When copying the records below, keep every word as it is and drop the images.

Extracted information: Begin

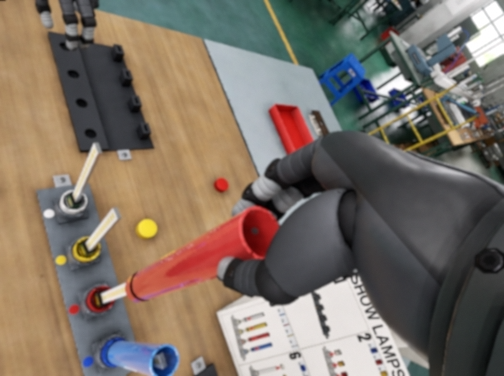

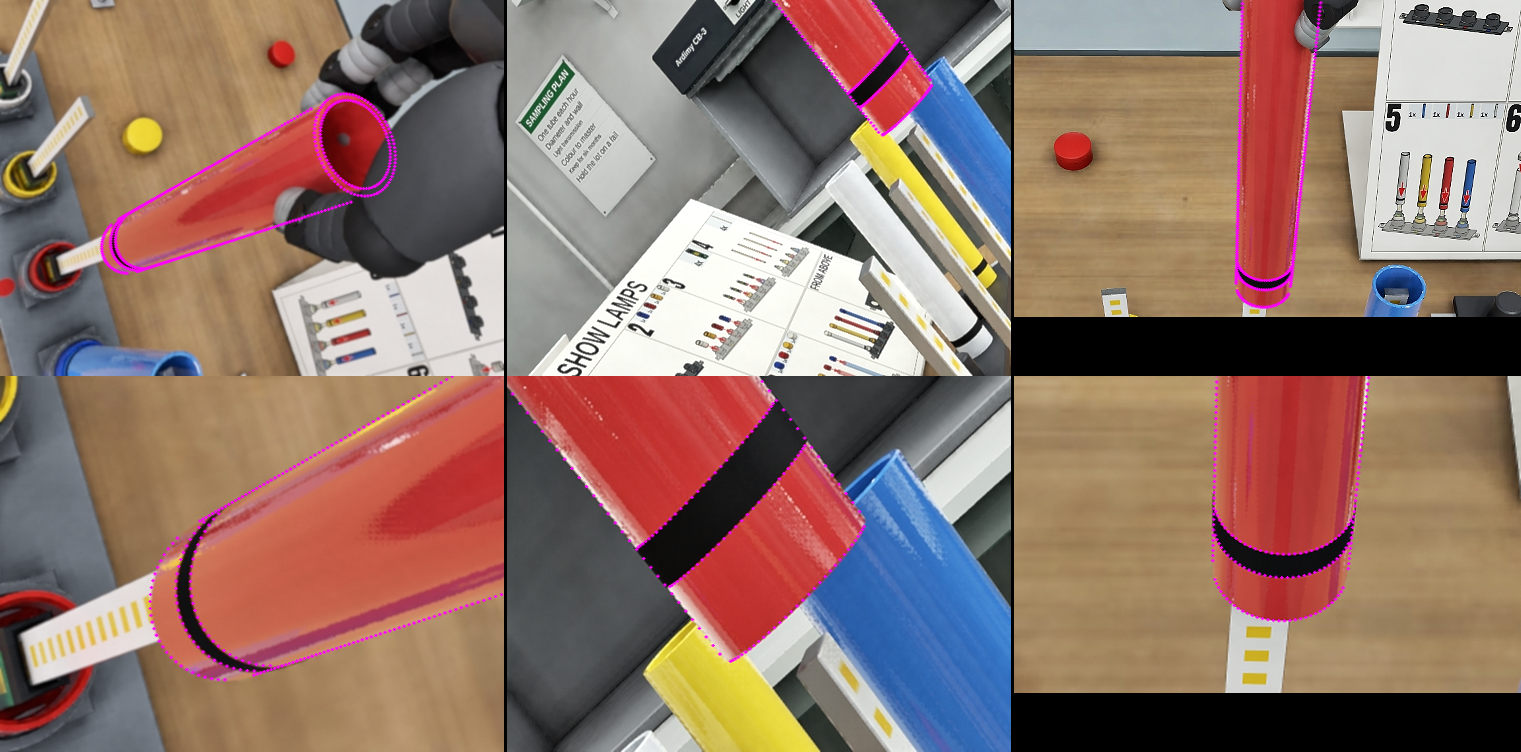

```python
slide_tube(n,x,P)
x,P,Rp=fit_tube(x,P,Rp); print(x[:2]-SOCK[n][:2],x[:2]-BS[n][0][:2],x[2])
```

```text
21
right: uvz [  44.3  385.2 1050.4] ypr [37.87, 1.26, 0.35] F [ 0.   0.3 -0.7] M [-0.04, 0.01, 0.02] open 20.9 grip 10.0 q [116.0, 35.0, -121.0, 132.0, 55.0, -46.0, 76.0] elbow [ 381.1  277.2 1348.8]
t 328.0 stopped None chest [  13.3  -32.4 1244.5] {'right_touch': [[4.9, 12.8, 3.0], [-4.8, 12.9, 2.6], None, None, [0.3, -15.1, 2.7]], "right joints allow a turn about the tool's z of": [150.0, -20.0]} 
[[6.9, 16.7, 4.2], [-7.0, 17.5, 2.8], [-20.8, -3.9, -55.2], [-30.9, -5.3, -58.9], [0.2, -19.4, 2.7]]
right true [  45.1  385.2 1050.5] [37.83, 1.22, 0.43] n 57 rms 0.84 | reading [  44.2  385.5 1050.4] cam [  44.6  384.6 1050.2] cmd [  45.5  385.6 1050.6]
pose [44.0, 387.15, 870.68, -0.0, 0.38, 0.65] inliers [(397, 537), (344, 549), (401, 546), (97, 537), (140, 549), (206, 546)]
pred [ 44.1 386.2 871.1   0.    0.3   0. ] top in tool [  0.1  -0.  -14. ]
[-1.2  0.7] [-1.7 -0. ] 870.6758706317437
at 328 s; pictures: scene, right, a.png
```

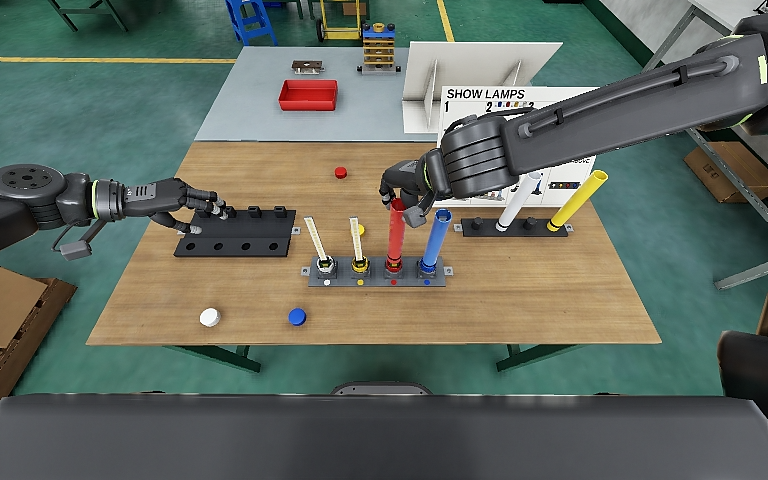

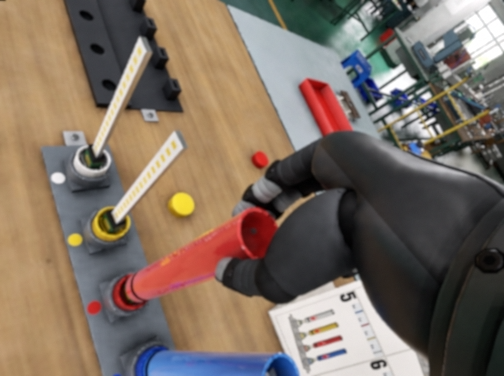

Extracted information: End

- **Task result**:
```python
slide_tube(n,x,P)
x,P,Rp=fit_tube(x,P,Rp); print(x[:2]-SOCK[n][:2],x[:2]-BS[n][0][:2],x[2])
```

```text
21
right: uvz [  44.3  385.2 1050.4] ypr [37.87, 1.26, 0.35] F [ 0.   0.3 -0.7] M [-0.04, 0.01, 0.02] open 20.9 grip 10.0 q [116.0, 35.0, -121.0, 132.0, 55.0, -46.0, 76.0] elbow [ 381.1  277.2 1348.8]
t 328.0 stopped None chest [  13.3  -32.4 1244.5] {'right_touch': [[4.9, 12.8, 3.0], [-4.8, 12.9, 2.6], None, None, [0.3, -15.1, 2.7]], "right joints allow a turn about the tool's z of": [150.0, -20.0]} 
[[6.9, 16.7, 4.2], [-7.0, 17.5, 2.8], [-20.8, -3.9, -55.2], [-30.9, -5.3, -58.9], [0.2, -19.4, 2.7]]
right true [  45.1  385.2 1050.5] [37.83, 1.22, 0.43] n 57 rms 0.84 | reading [  44.2  385.5 1050.4] cam [  44.6  384.6 1050.2] cmd [  45.5  385.6 1050.6]
pose [44.0, 387.15, 870.68, -0.0, 0.38, 0.65] inliers [(397, 537), (344, 549), (401, 546), (97, 537), (140, 549), (206, 546)]
pred [ 44.1 386.2 871.1   0.    0.3   0. ] top in tool [  0.1  -0.  -14. ]
[-1.2  0.7] [-1.7 -0. ] 870.6758706317437
at 328 s; pictures: scene, right, a.png
```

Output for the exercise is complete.